The Committee on Standards in Public Life released a report in November calling for improved procedures around public standards, a better system for ensuring the rules are complied with, and greater independence for those regulating compliance.

“At the moment, the government system is very weak in comparison to where we believe it should be,” the former MI5 chief said. “We have seen a whole series of issues over the last few months.
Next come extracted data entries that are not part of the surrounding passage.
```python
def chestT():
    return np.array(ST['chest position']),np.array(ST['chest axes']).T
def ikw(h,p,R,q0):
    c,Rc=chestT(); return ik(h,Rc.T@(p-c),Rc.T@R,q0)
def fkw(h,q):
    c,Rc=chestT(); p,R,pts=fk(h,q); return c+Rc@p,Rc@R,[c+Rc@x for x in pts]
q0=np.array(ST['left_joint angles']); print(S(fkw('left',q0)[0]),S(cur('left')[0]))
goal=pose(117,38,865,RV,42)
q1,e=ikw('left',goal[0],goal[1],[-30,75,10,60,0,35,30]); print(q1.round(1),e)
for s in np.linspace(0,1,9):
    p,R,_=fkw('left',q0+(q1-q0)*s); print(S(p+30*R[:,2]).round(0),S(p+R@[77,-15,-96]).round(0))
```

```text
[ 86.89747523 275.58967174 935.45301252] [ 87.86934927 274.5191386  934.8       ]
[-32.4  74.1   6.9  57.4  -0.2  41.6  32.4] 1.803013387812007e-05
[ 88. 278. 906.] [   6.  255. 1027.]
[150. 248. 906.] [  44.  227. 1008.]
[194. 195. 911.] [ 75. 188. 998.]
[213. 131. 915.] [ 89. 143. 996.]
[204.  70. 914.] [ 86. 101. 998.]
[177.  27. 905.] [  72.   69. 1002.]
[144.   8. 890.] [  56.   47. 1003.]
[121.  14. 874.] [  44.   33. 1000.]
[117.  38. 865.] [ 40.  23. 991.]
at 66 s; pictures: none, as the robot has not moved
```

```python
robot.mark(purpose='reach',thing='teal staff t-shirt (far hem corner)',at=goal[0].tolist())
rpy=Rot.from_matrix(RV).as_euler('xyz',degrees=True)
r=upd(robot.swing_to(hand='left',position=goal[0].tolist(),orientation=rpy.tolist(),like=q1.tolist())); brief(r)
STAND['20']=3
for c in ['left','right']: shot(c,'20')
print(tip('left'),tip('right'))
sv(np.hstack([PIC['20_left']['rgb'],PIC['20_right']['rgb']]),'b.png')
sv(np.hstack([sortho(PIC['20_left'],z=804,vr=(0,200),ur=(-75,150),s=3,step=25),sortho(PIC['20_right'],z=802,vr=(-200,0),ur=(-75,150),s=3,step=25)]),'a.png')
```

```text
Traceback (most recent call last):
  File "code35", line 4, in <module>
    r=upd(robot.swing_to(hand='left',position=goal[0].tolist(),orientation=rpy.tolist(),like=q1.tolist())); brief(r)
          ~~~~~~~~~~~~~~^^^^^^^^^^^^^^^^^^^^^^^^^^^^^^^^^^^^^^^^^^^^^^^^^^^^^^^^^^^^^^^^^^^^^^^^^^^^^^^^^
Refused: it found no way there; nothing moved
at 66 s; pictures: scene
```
The Owen Paterson affair; the attempt to change the rules over standards investigations in the middle of the investigation into Mr Paterson’s actions; the questions around the redecoration of Downing Street and particularly the very bad processes that were clearly in place for keeping Lord Geidt properly informed; the Greensill affair; and now ‘partygate’.

“All of those I think have demonstrated that there is at least a carelessness amongst people in government over standards issues, and possibly more than that.”

Evans also set out the need for a central compliance function which understands and can interpret and advise on the rules so that department chiefs understand what they need to comply with.

Ministers should be responsible for making sure procedures are in place so that departments are living up to the standards that the ministers themselves endorse, he said, but should not run the process.

But he said simply putting the procedures in place is not enough without a “proper system in place to make sure that people are complying with them”, pointing to the Advisory Committee on Business Appointments’ lack of power.

 “You have a system which goes some way towards at least providing some moral responsibility on those leaving government to do the right thing,” he said. “But it’s not enforced, it’s not very clear and the regulatory body, if you can call it that, doesn’t have the teeth that it needs to make sure that its recommendations are followed through.”

Explaining why standards in public life are so important, Evans spoke about the importance of public perception.

“This is about trust,” Evans said. “People should feel able and confident that those people who are serving them as senior officials or ministers, are doing so with the interests of the public at the front of their minds and not their own personal interests.”